Stage 5: replying to enquiries

There seem to be two types of buyer’s solicitors: those who ask the seller’s solicitors to answer standard commercial enquiries, however irrelevant they are to the particular transaction, and those who raise their own enquiries ensuring they are relevant and purposeful.

Similarly, there seem to be two types of seller’s solicitors: those who go through the enquiries with the seller and help them answer them fully but carefully, and those who simply send the enquiries to the seller, saying “answer these”, then forward the seller’s replies (probably without even looking at them) to the buyer’s solicitors

I had an example of the second type of seller’s solicitors today, but it was not too bad, as my clients (the buyers) had been running the business for several weeks already, so probably knew as much about the property and the business as the seller did. However, the solicitors who do this are not looking after their client’s interests, and protecting him against possible claims of misrepresentation, for instance

As I have said before (and no doubt will say again) the solicitor and the client should work as a team, neither expecting the other to do everything. The solicitor should advise on potential problems, suggest work-arounds, etc, but the client needs to provide factual information and take commercial decisions based on the advice received. This can only happen if they talk to each other – chucking another lawyer’s enquiries at a lay client and expecting him or her to answer them unaided is a cop-out in my book!
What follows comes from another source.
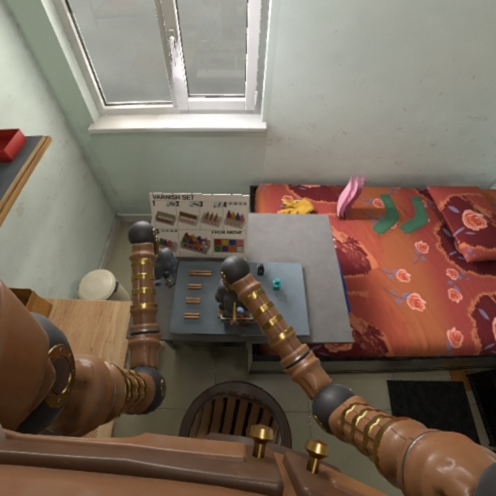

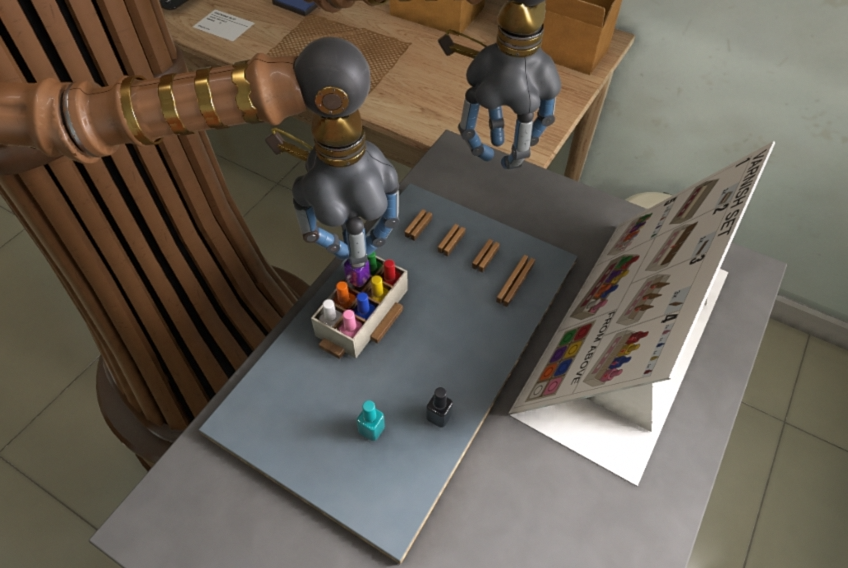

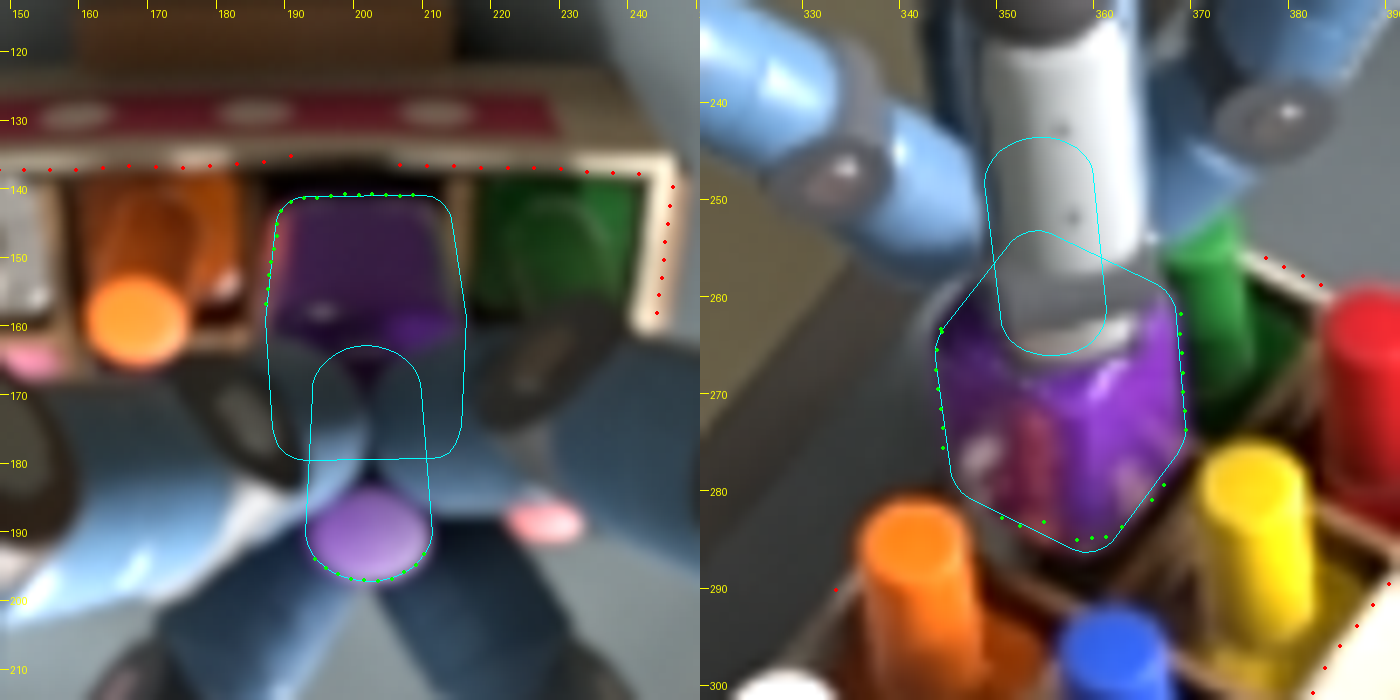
Replying to enquiries is boring for both solicitor and seller, but it is an important part of the transaction, and cutting corners on this is a recipe for trouble

Where I have dealt with the property before (when the seller bought, for instance) I try to draft replies to the enquiries, then send those replies with a copy of the enquiries to the seller to check and correct/update. Where I have not dealt with the property before, I usually send a copy of the enquiries to the seller, inviting them to phone to discuss how they should be answered – guiding them through the enquiries and suggesting answers usually results in a 20 to 30-minute telephone conversation, and a short list of documents for the seller to track down.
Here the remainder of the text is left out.